Seldom Seen Smith on the dawn of agriculture:

“Never did have much use for farmers,” Smith goes on. (Trudge trudge.) “And that includes melon growers. Before farming was invented we was all hunters or stockmen. We lived in the open, and every man had at least ten square miles all his own. Then they went and invented agriculture and the human race took a big step backwards.
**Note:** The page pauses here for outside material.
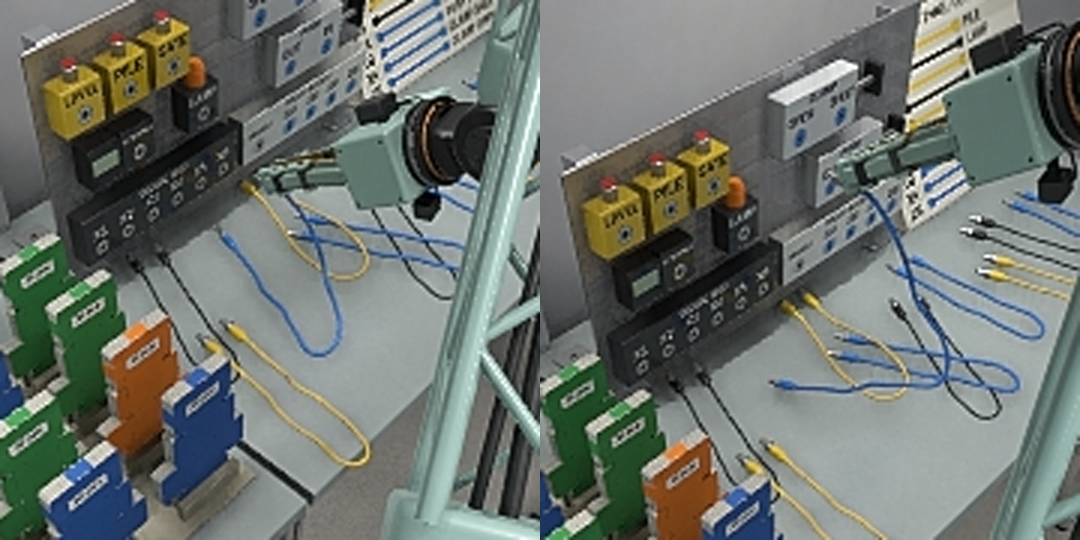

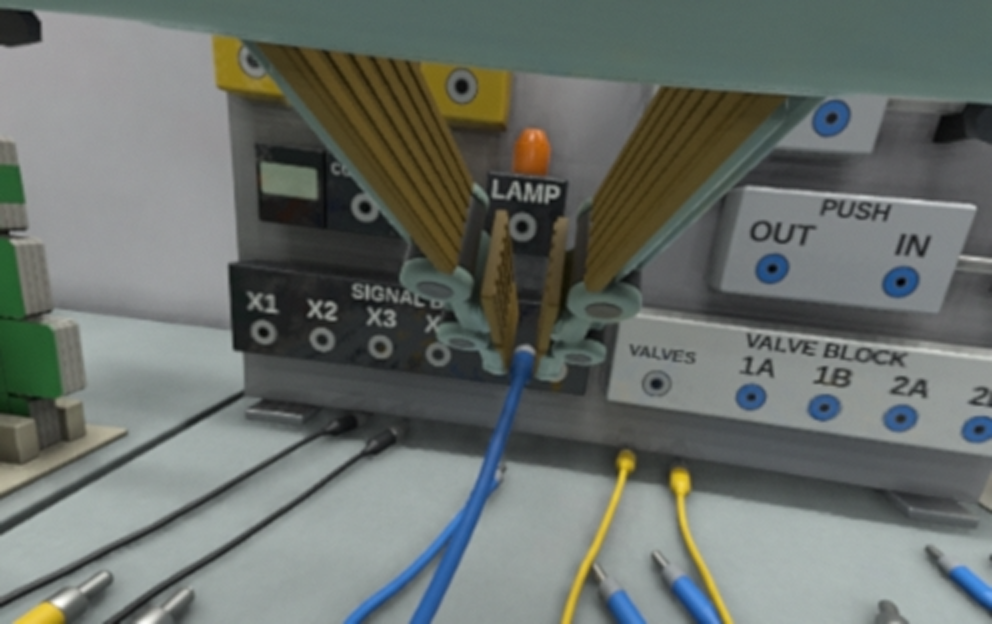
From hunters and ranchers down to farmers, that was one hell of a Fall. And even worse to come. No wonder Cain murdered that tomato picker Abel. The sonofabitch had it coming for what he done.”

Hayduke on eco-terrorism:

Hayduke bellows into the roaring wind (for the jeep’s rag top is down), and he blinks, trying to remember Jefferson’s words, “eternal hostility against every fucking form of tyranny”—getting it slightly wrong but absolutely right—“over the life of man.”

Finally, Doc explaining to Smith why he fights the eco fight:

“Doc, I don’t mind saying I kind of wonder about you too. You’re older than the rest of us and a hell of a sight richer, and—you’re a doctor. Doctors aren’t supposed to act like you act.”

Doc Sarvis’s turn to reflect. Reflecting, he said, “Don’t step on the Cryptantha. Spiny little bugger.” He stooped for a better look. “Arizonica?

“Arizonica,” said Smith. They strolled on.

“But about your question: it’s seeing too much insulted tissue under the microscope. All those primitive blood cells multiplying like a plague. Platelets eaten up. Young men and women in the flower of their youth, like Hayduke there, or Bonnie, bleeding to death without a wound. Acute leukemia on the rise. Lung cancer. I think the evil is in the food, in the noise, in the crowding, in the stress, in the water, in the air. I’ve seen too much of it, Seldom. And it’s going to get a lot worse, if we let them carry out their plans. That’s why.”